W mediach społecznościowych sprzedaje się wszystko, także mormońskie wartości opakowane w wyidealizowane fotografie i filmy wiecznie uśmiechniętych dzieci, nieobecnych mężów i idealnie wystylizowanych pań domu, które w markowych ubraniach własnoręcznie mielą mąkę na ulubiony chleb swojego wybranka. Okazuje się jednak, że niekoniecznie jest to inicjatywa samych zainteresowanych. Trend „Trad Wife”, który opanowuje świat, to dobrze przemyślany trik marketingowy, który ma na celu przyciągnięcie wiernych i datków do Kościoła Jezusa Chrystusa Świętych w Dniach Ostatnich, którego reputacja mocno ucierpiała z powodu zarzutów dotyczących oszustw podatkowych, wielożeństwa, wykorzystywania nieletnich, nadużyć seksualnych, oraz dyskryminacji na tle rasy, religii, orientacji seksualnej i przede wszystkim, płci.

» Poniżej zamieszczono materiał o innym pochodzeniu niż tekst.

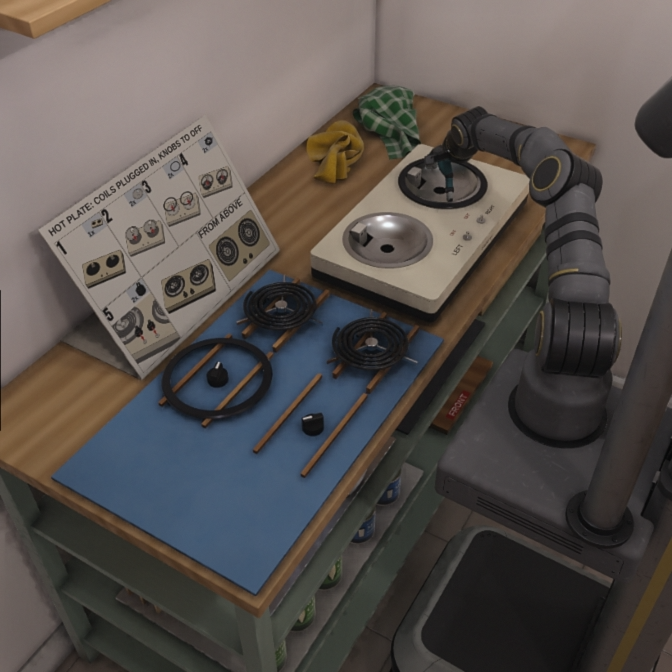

Joseph Smith – wielki prorok, czy sprytny kanciarz?
Mormoni to grupa religijna i kulturowa, która obecnie liczy sobie 15 milionów członków na całym świecie i stanowi czwartą co do wielkości wspólnotą wyznaniową w Stanach Zjednoczonych. Została zapoczątkowana przez Józefa Smitha w latach dwudziestych XIX wieku, czyli czasach, kiedy do Stanów Zjednoczonych tłumnie przybywali wszyscy Ci, którym nie odpowiadały obyczaje, religie i normy społeczne starego świata. Joseph Smith dostrzegł tę lukę rynkową i niezwykłą szansę na sukces w postaci zupełnie nowej religii, która w nieco inny sposób odpowiadała na odwieczne pytania o sens istnienia i jeszcze bardziej wywyższała pozycję mężczyzn w paradygmacie świata, którzy widzieli nad sobą widmo równości płciowej. Obecnie jedni nazywają go szarlatanem, wykorzystującym naiwność wiernych i stawiają w jednym rzędzie ze słynnym oszustem i bohaterem powieści „Dwanaście krzeseł” Ostapem Benderem, inni uważają za proroka i męczennika, a władze Kościoła aktywnie próbują przepisać jego historię. Przyjrzyjmy się zatem jego niezwykłej drodze.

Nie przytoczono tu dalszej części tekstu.